Among all the unexpected romances that ensured a vintage Royal Ascot last week, with or without Yeats, none gladdened more hearts than a winner for the man who will always be treasured as the meeting's 20th-century archetype.

Henry Cecil's exquisite sensibilities have always been united most happily at the meeting with more clothes horses than the other kind. After becoming the first man to saddle 70 winners there, however, Cecil endured a barren run of seven years until a colt bearing the poignant name of Father Time won the King Edward VII Stakes on Friday.

Cecil's professional revival over the past three seasons or so, at a time when he has had to deal with so many private torments, has disclosed the bedrock of fortitude beneath all the silken flourishes of his wardrobe and personality. And while his health remains troubled, his touch with horses remains palpably undiminished – and with fillies, in particular.

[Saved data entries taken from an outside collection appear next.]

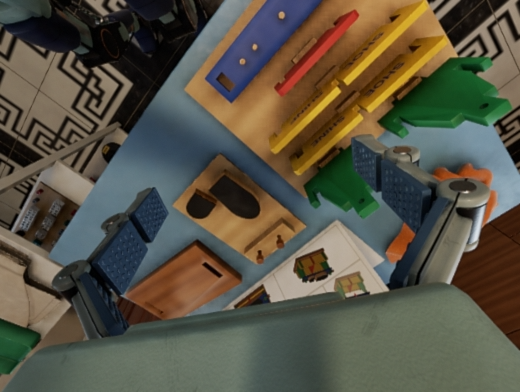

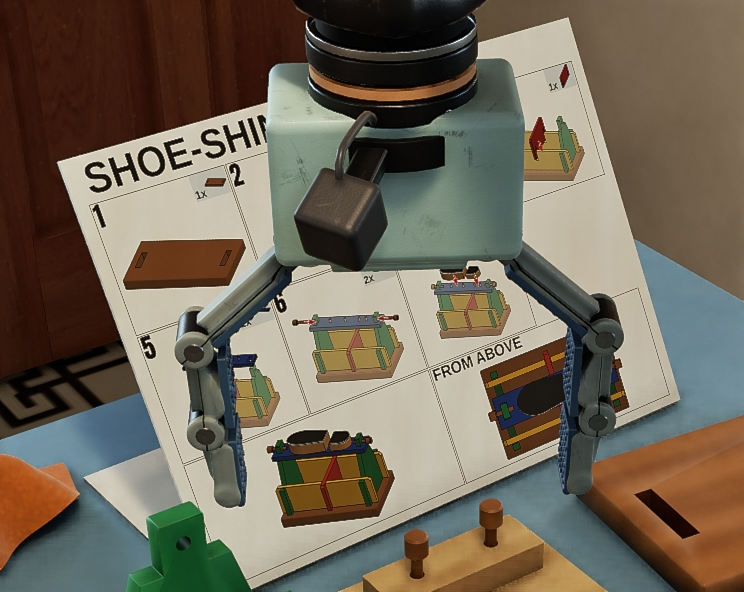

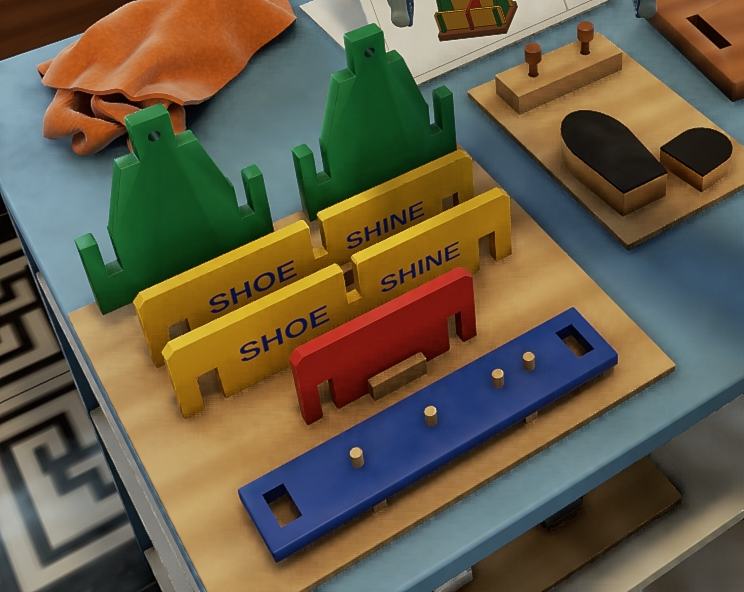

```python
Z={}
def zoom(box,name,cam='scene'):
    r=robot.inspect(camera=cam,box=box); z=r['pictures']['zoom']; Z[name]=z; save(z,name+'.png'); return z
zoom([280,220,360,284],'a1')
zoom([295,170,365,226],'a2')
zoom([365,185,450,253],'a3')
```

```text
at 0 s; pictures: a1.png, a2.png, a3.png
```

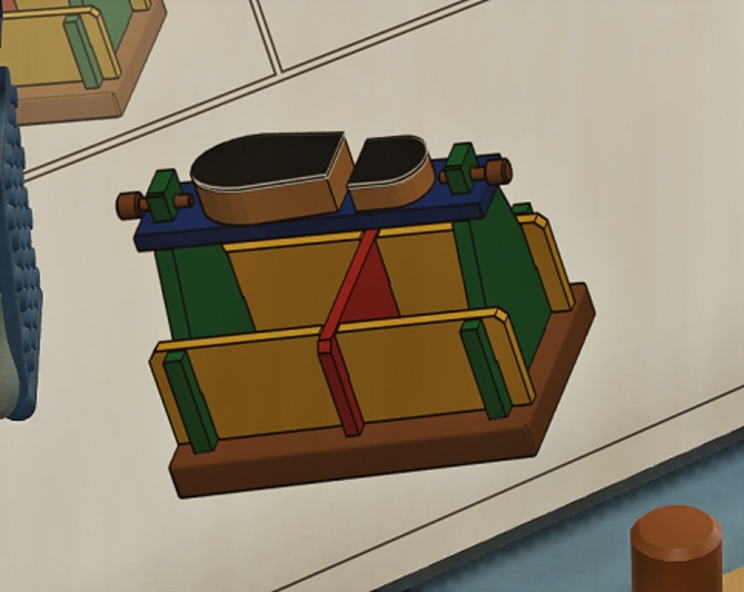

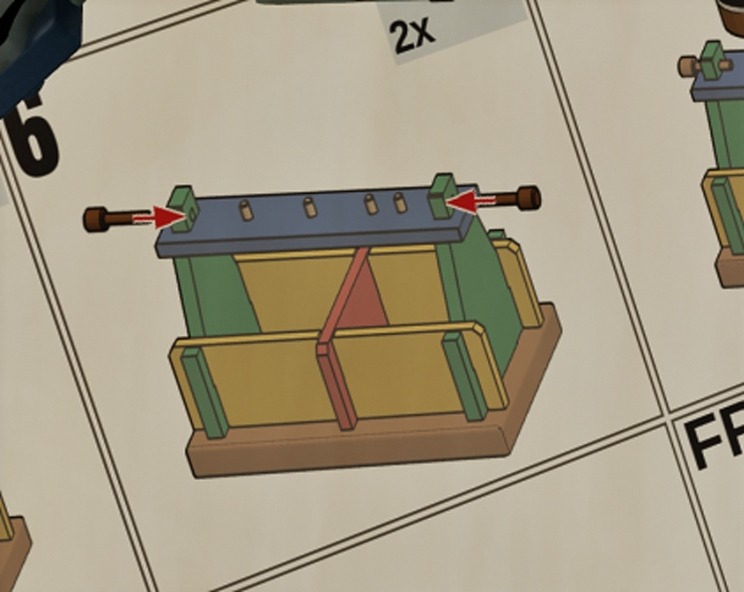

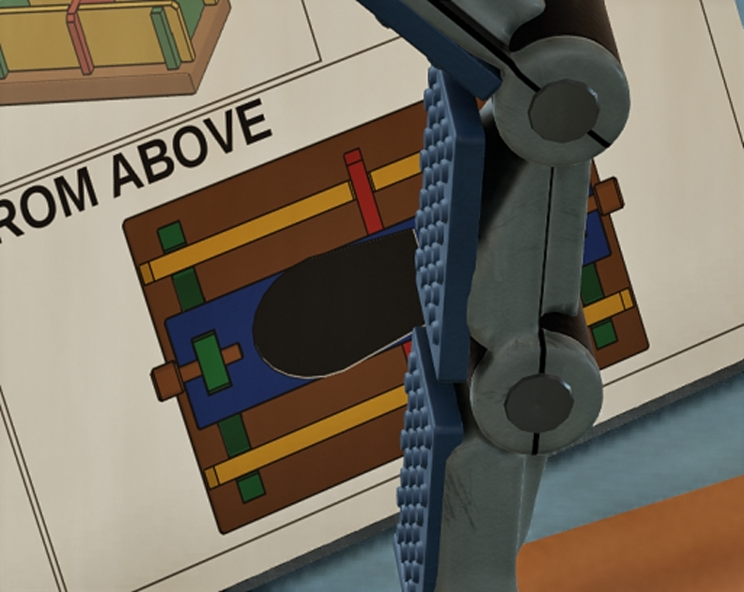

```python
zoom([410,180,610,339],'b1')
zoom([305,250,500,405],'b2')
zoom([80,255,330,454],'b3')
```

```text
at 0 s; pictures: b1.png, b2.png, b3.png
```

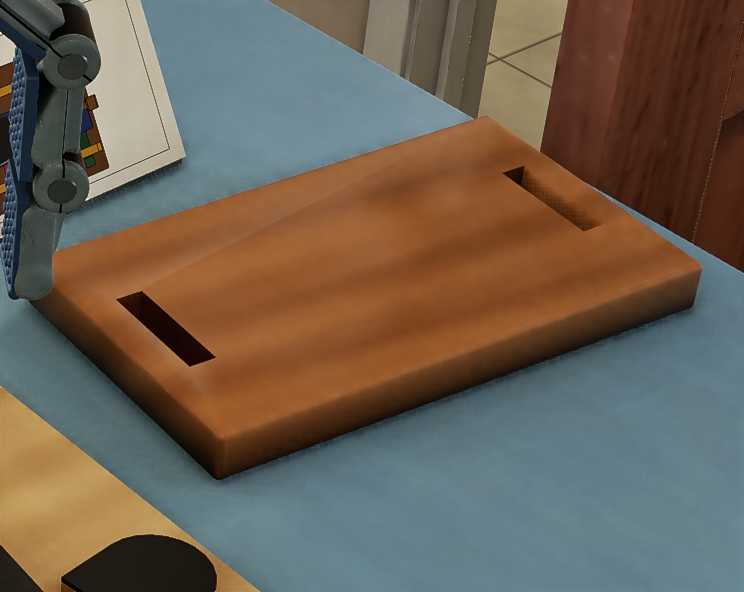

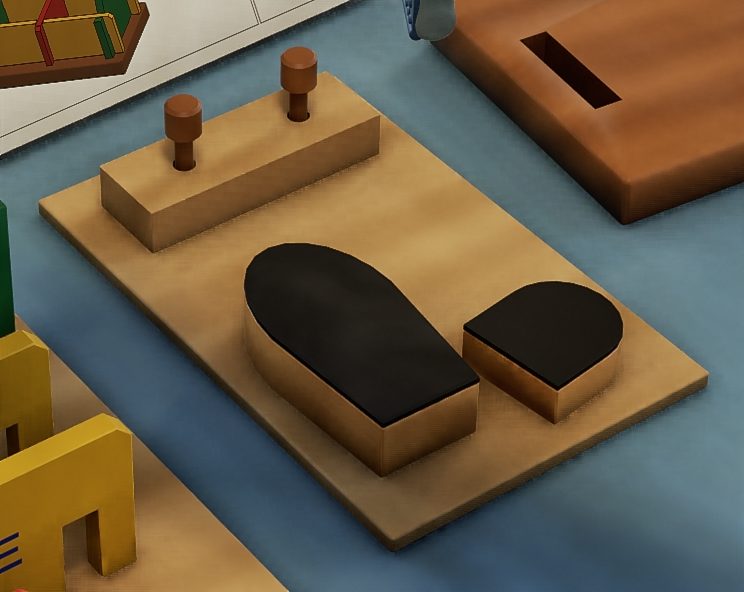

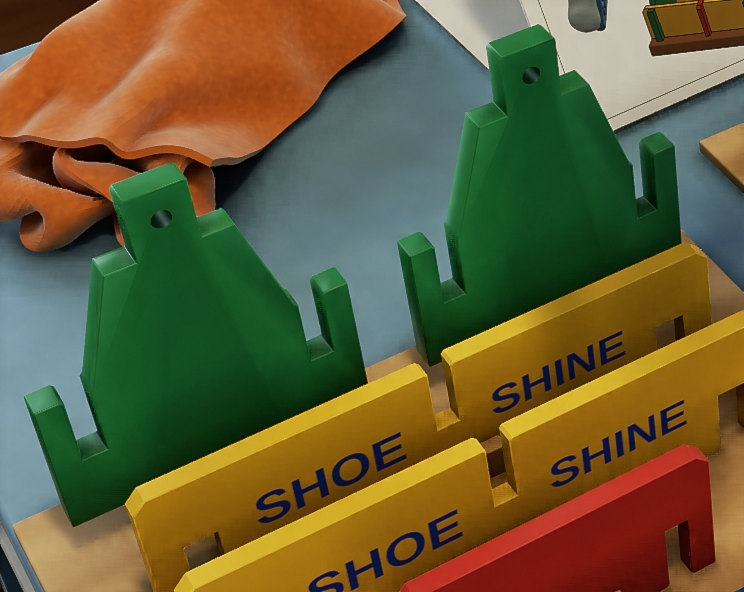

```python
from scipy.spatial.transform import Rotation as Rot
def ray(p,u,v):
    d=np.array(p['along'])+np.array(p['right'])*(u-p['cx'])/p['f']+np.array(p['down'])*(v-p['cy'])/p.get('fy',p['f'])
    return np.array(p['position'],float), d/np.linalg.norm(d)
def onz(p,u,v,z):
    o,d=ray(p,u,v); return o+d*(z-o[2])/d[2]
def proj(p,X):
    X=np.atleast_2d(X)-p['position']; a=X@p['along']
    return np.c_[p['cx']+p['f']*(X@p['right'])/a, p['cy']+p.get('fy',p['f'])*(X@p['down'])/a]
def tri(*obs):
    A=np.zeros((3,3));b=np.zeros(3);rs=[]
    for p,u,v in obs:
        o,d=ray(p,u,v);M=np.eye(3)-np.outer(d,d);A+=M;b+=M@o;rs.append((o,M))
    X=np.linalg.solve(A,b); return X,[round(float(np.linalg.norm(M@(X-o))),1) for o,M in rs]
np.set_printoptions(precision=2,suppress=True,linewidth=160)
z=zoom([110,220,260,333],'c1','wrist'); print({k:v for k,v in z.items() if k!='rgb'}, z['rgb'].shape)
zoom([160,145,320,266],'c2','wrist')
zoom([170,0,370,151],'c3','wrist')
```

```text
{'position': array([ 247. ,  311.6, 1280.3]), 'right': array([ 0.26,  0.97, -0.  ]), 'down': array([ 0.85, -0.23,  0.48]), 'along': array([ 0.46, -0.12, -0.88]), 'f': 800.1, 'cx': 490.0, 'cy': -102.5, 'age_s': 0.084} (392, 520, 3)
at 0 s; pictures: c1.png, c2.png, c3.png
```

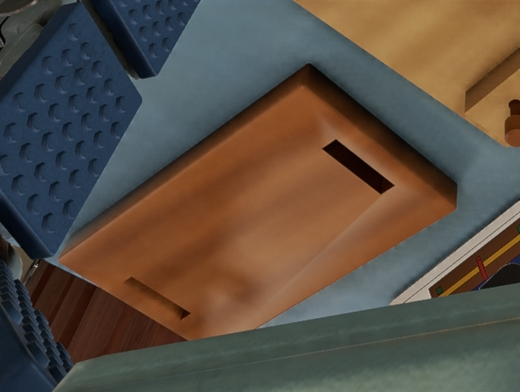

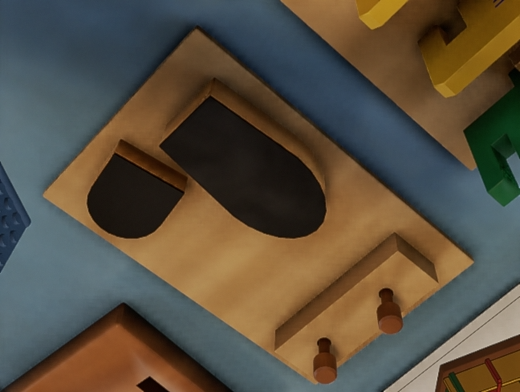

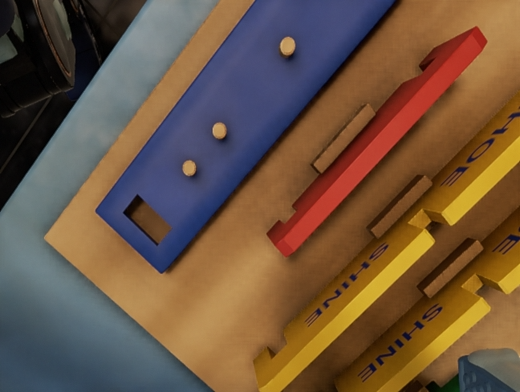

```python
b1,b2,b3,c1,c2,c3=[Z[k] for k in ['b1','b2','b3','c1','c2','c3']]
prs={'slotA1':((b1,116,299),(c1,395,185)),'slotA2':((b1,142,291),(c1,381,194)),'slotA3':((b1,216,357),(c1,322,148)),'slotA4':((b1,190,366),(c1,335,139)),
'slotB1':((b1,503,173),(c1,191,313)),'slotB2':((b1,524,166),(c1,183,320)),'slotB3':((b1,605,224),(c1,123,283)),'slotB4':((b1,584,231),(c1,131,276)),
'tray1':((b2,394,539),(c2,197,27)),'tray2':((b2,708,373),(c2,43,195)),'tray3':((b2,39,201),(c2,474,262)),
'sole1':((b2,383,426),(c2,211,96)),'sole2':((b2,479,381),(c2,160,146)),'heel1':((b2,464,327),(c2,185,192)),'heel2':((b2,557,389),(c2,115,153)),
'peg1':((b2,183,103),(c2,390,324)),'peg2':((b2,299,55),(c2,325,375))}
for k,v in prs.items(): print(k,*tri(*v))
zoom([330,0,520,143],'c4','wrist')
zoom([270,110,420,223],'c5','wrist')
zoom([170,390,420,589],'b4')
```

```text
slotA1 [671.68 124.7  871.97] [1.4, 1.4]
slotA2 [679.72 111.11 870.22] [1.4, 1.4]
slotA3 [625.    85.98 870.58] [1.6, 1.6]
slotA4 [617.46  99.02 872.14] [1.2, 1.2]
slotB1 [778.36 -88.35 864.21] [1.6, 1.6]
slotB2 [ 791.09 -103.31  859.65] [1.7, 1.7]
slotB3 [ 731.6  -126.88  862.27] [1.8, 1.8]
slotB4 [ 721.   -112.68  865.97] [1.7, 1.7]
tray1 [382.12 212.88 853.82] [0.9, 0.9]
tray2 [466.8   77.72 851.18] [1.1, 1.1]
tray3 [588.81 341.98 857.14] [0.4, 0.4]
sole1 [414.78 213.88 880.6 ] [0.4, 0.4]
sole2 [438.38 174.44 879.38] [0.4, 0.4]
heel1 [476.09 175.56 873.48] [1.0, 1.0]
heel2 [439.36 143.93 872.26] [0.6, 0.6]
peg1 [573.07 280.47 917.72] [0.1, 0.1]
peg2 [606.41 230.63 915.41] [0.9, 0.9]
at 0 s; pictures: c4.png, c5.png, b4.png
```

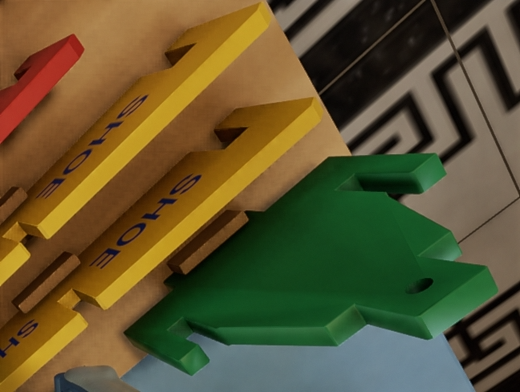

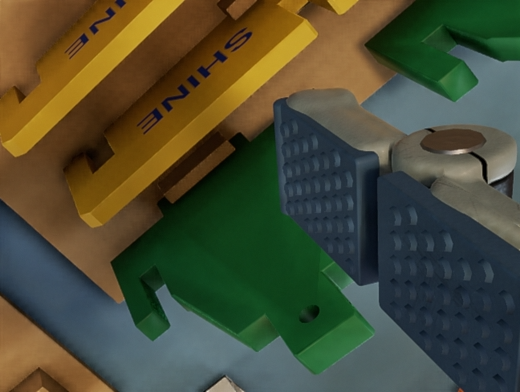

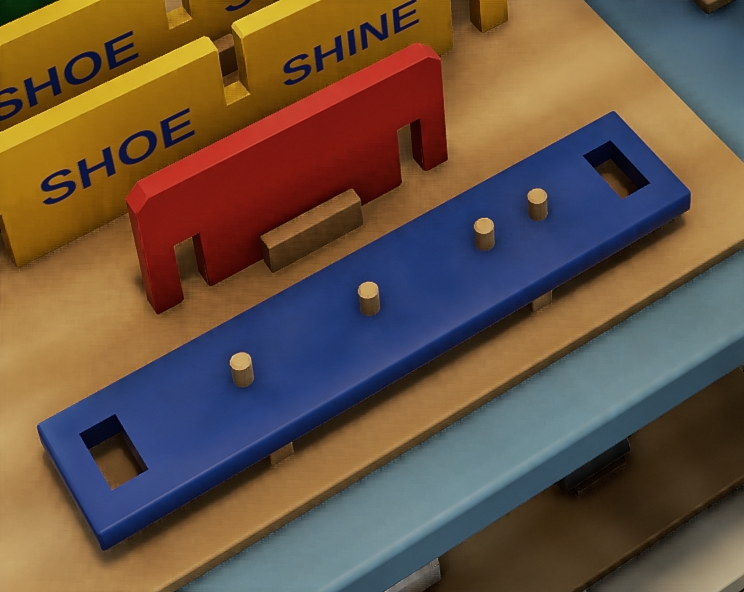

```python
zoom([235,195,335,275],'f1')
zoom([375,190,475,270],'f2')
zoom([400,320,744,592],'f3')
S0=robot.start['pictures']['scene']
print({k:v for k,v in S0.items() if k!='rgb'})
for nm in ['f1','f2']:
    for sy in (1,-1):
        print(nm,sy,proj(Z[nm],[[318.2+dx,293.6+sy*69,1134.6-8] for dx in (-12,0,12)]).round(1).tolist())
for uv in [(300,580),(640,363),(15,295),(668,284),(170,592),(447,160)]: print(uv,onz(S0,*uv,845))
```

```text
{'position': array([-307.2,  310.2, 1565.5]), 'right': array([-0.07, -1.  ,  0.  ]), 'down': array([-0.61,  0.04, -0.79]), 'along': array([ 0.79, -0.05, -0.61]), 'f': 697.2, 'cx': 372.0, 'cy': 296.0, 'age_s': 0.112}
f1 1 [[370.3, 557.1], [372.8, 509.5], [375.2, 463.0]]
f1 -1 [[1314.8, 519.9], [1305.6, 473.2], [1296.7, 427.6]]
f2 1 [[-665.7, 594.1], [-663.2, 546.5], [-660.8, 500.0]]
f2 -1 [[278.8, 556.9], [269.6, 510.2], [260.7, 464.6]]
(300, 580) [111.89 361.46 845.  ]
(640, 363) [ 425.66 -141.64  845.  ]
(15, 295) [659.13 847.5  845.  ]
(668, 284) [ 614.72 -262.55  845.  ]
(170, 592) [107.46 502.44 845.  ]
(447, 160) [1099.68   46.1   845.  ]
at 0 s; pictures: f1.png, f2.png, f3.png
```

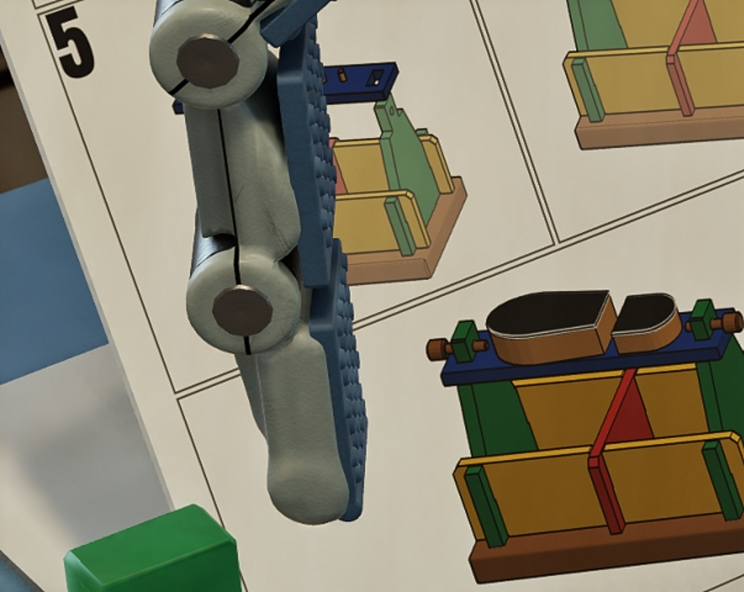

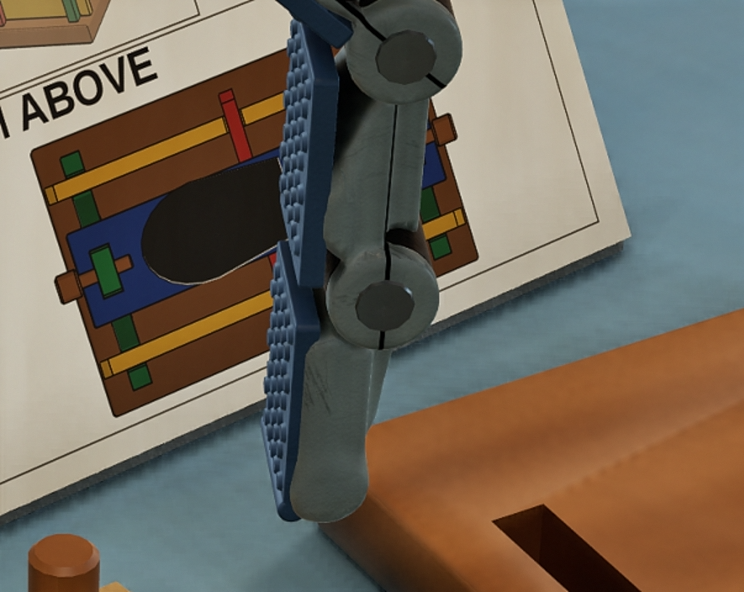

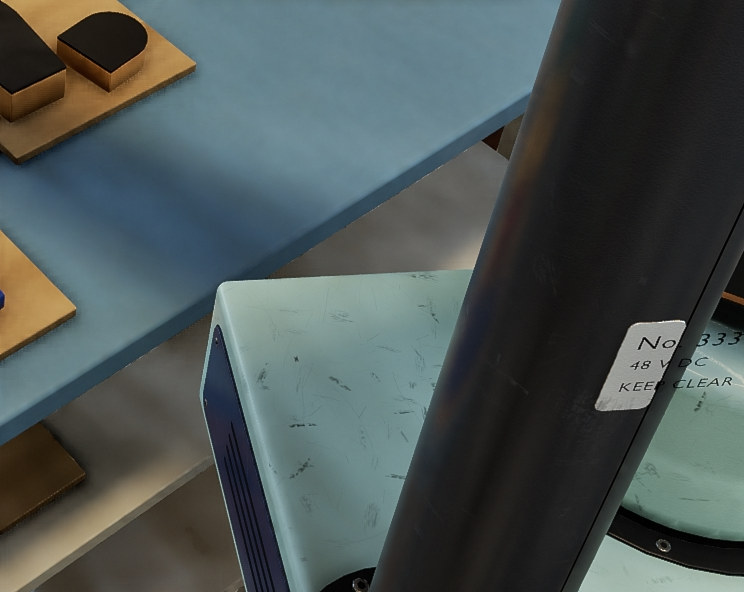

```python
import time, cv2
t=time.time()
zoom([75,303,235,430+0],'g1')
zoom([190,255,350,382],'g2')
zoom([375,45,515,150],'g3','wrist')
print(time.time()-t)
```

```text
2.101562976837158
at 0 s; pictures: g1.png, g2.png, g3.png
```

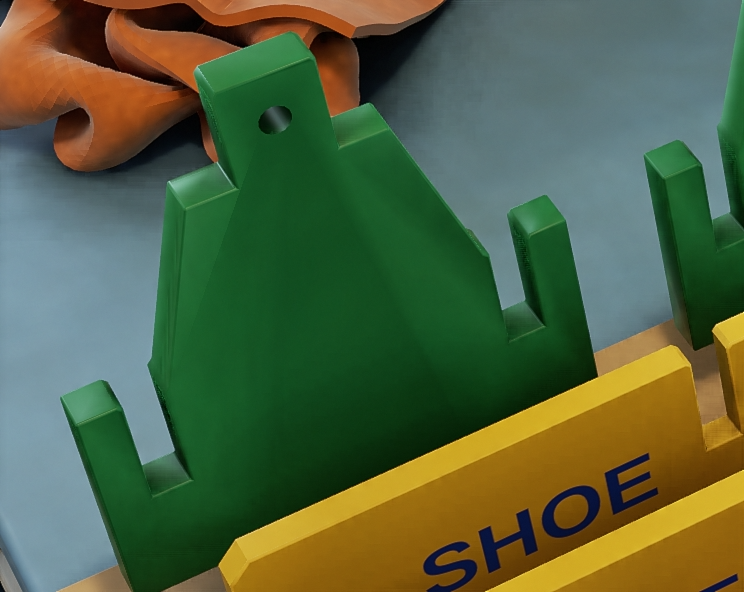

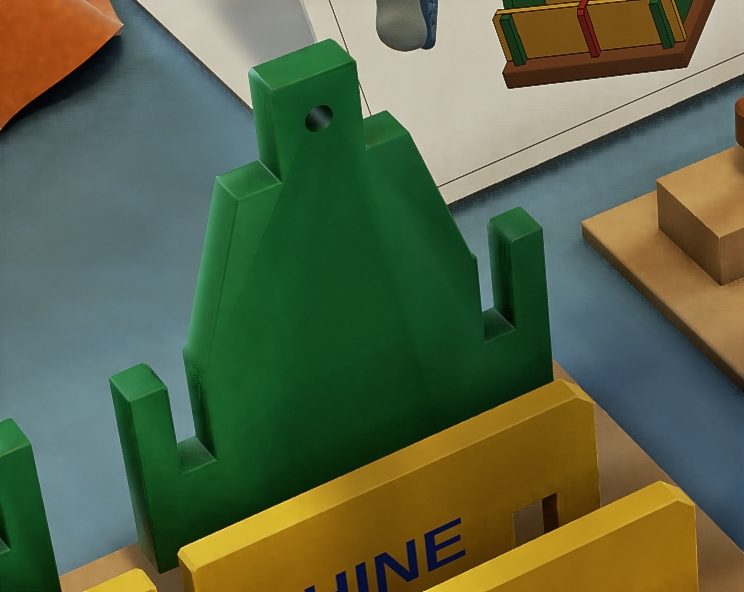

So while it seems fairly random to stumble across midweek Listed races at Newcastle and Warwick, the fact that they are confined to fillies makes it almost inevitable that Cecil has eligible types in both.

Gripsholm Castle contests the EBF Hoppings Stakes at Newcastle after bounding clear of a better fancied stablemate – in the meantime second in the Ribblesdale Stakes – on her debut at Newmarket. She looked green that day, and her jockey did little more than hold her together, so she is entitled to make the improvement required by far more experienced rivals.

In the Eternal Stakes at Warwick, Honest Quality has a penalty for winning at this level last summer. She made a low-key resumption in the spring, but another "black-type" addition to her catalogue page as a mare would be priceless. For her own dam, Honest Lady, is one of four Group One winners produced by one of the outstanding modern broodmares, Toussaud.

Her owner, Khaled Abdulla, never wavered in his fidelity to Cecil, whose reputation as a trainer of fillies was sustained over the years by a number of other traditional owner-breeders. In moments of characteristic self-parody, Cecil likes to grumble how too many of those patrons have predeceased him.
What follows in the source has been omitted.